The Museum of Contemporary Art Taipei (MoCA Taipei; 台北當代藝術館 (台北当代艺术馆, Táiběi Dāngdài Yìshùguǎn)) is a museum of contemporary art, located in Datong District, Taipei, Taiwan.

==History==
The museum building was built during the Japanese rule in 1921 for what became Kensei Elementary School. After the handover of Taiwan from Japan to the Republic of China, in 1945 it hosted the Taipei City Government and became an important landmark, thanks to its highly recognizable symmetrical building and belltower in historic style.

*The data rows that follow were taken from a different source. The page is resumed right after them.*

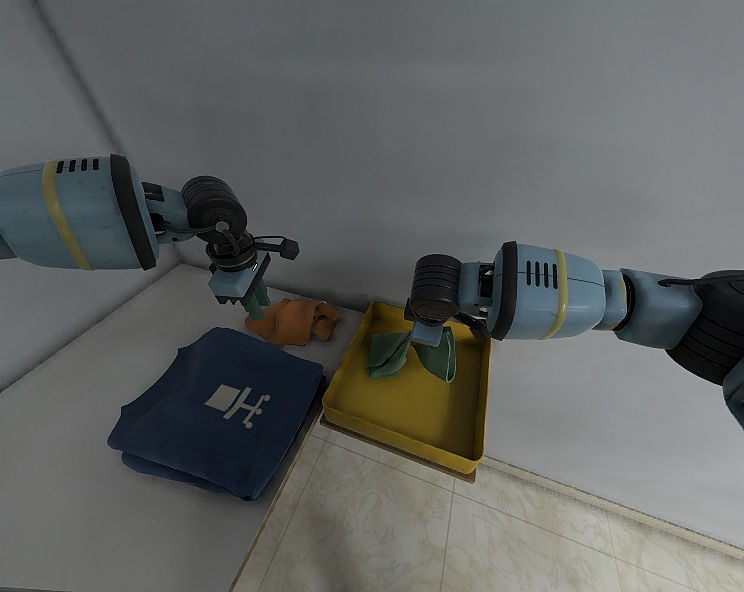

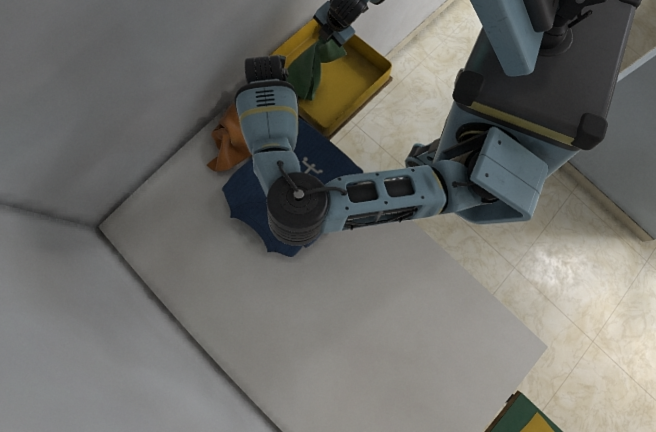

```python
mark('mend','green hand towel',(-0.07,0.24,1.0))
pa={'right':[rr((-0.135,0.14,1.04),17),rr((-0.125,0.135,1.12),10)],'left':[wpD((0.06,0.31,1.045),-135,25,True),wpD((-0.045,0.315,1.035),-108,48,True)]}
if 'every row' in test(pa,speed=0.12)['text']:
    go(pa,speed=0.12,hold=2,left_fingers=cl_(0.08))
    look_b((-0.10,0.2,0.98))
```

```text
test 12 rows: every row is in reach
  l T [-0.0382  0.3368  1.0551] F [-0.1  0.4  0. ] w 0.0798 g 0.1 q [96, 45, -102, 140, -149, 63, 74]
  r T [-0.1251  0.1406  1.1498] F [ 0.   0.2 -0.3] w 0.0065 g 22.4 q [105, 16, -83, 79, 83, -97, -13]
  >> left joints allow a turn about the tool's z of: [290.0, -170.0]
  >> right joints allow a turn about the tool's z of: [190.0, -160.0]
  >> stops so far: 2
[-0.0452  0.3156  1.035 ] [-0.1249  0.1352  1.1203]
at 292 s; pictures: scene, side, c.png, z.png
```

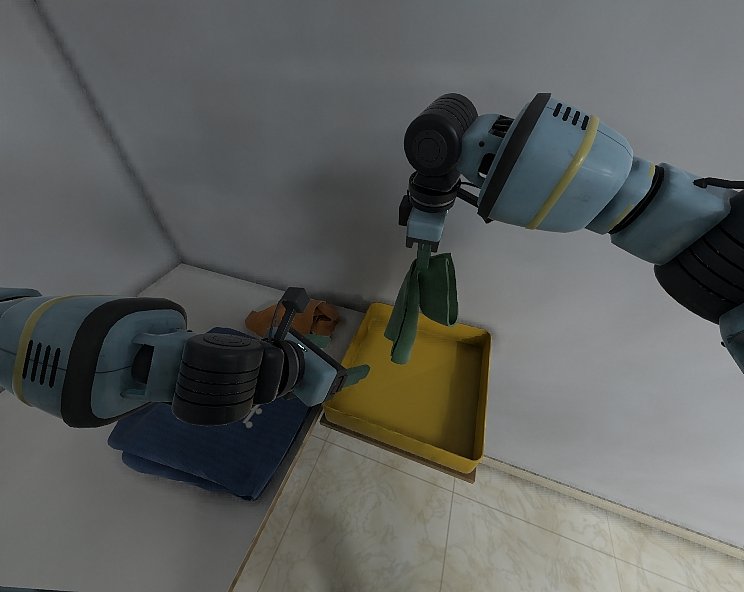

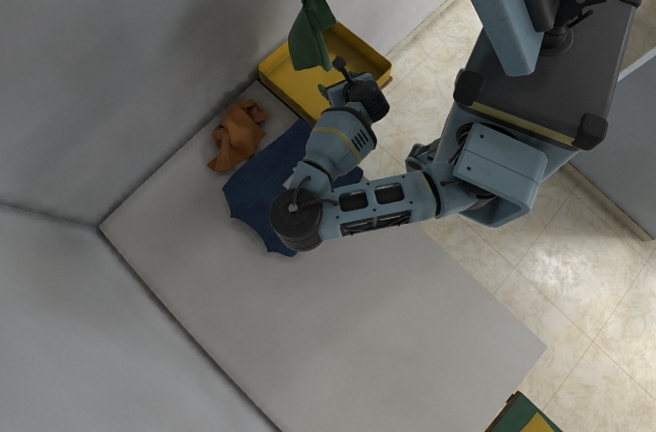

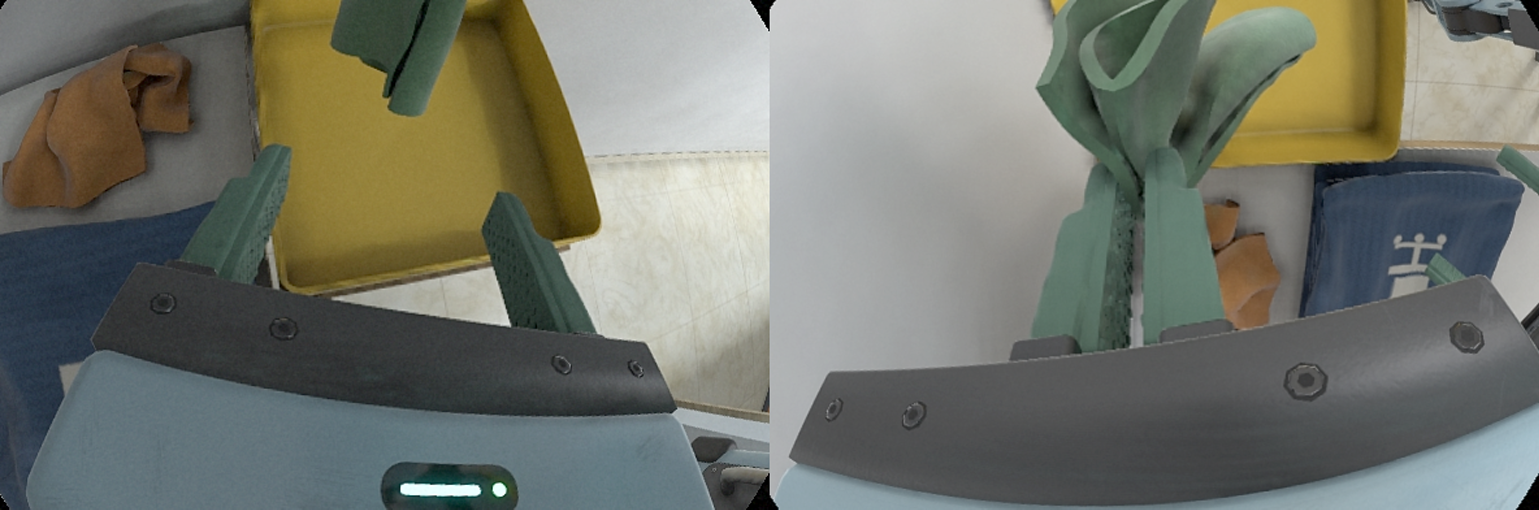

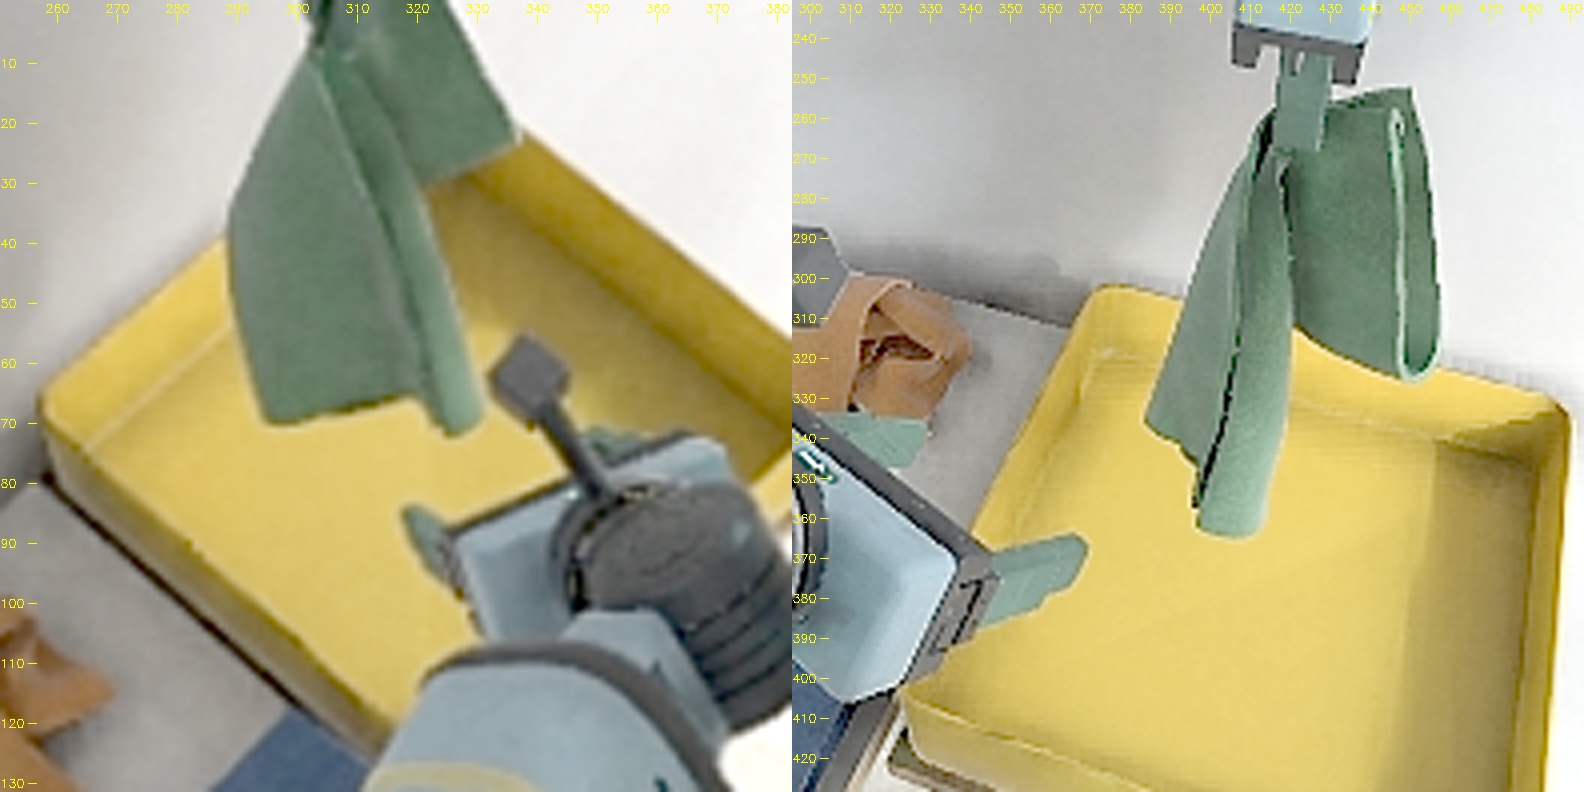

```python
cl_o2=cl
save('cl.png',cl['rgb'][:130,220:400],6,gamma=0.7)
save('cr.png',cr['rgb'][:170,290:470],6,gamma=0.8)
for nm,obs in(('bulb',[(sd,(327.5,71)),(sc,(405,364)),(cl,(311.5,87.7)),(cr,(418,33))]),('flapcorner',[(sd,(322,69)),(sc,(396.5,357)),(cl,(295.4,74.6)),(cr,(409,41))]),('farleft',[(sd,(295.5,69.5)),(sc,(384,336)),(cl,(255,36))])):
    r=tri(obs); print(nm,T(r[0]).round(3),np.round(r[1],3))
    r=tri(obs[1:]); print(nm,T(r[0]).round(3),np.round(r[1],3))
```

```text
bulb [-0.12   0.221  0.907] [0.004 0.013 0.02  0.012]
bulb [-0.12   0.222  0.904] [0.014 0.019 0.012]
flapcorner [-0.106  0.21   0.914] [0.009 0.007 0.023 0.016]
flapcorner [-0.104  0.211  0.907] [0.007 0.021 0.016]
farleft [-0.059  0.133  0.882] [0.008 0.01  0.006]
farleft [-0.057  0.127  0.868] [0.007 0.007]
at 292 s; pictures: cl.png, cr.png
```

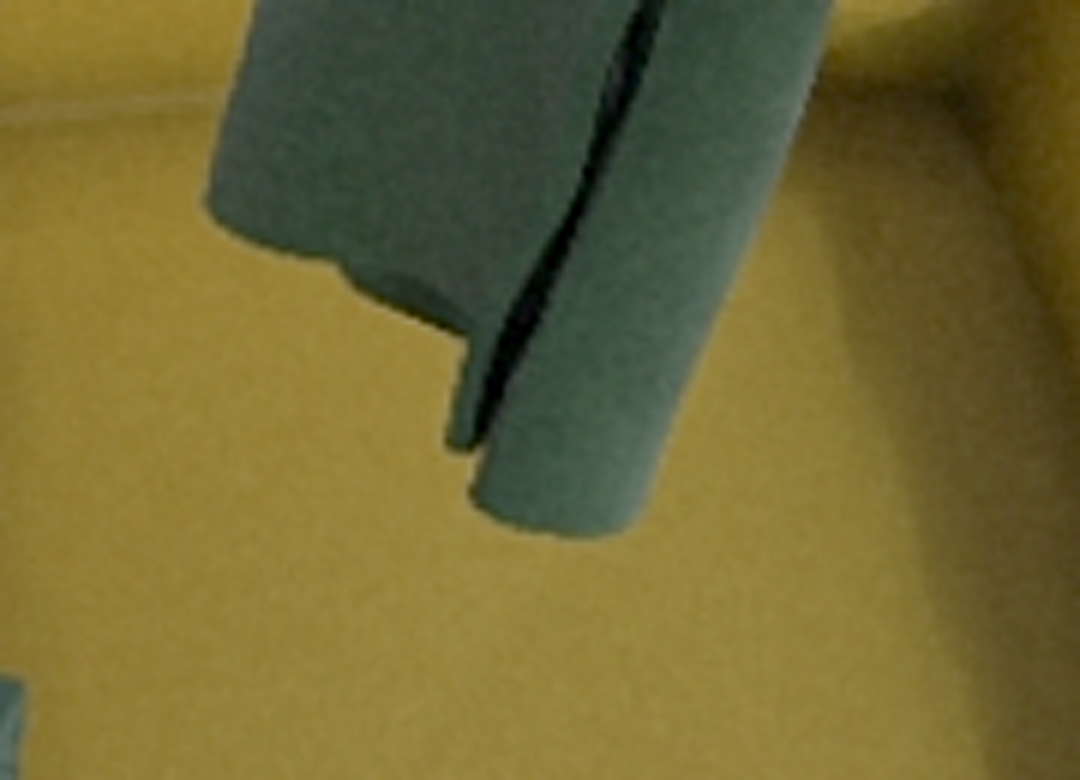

After the city government moved to a new location in the Xinyi District in 1993, it was designated as a historical building and underwent renovations along with Jian Cheng Junior High School. The Museum of Contemporary Art, Taipei opened on 27 May 2001 within the building, the first museum in Taiwan to be dedicated exclusively to contemporary art. The rest of the building is occupied by Jian Cheng Junior High School.

==Exhibitions==
While showcasing mainly contemporary Taiwanese art, under director Shih Jui-jen its activities have become increasingly international. In 2009, it organized a solo show of Taiwanese artist Yang Maolin as a pavilion at the Venice Biennale. In 2009 and 2010 it collaborated with MoCA Shanghai, Today Art Museum Beijing, and Guangdong Museum of Art in the organization of the Animamix Biennial.
Director Loh Li-chen (2019-2025) continued a focus on international connections and exhibitions, alongside local artists and young talent. MoCA Taipei became a presenting partner of the Han Nefkens Foundation, presenting works of its awardees. In 2023, post the COVID pandemic, she presented NEXUS, the first-ever exhibition in Taiwan to focus exclusively on work by artists living and working in the Caribbean, from May 5 to July 16, 2023, and secured the first stop of the international touring exhibition of 'Love is in the Bin' by Banksy (authorized by Pest Office) reputed as one of the most iconic contemporary artworks of the 21st century, on view at the Museum of Contemporary Art (MoCA), Taipei, from July 1 to August 13, 2023, before the work going into the world.

==Transportation==
The museum is accessible within walking distance South West from Zhongshan Station of the Taipei Metro.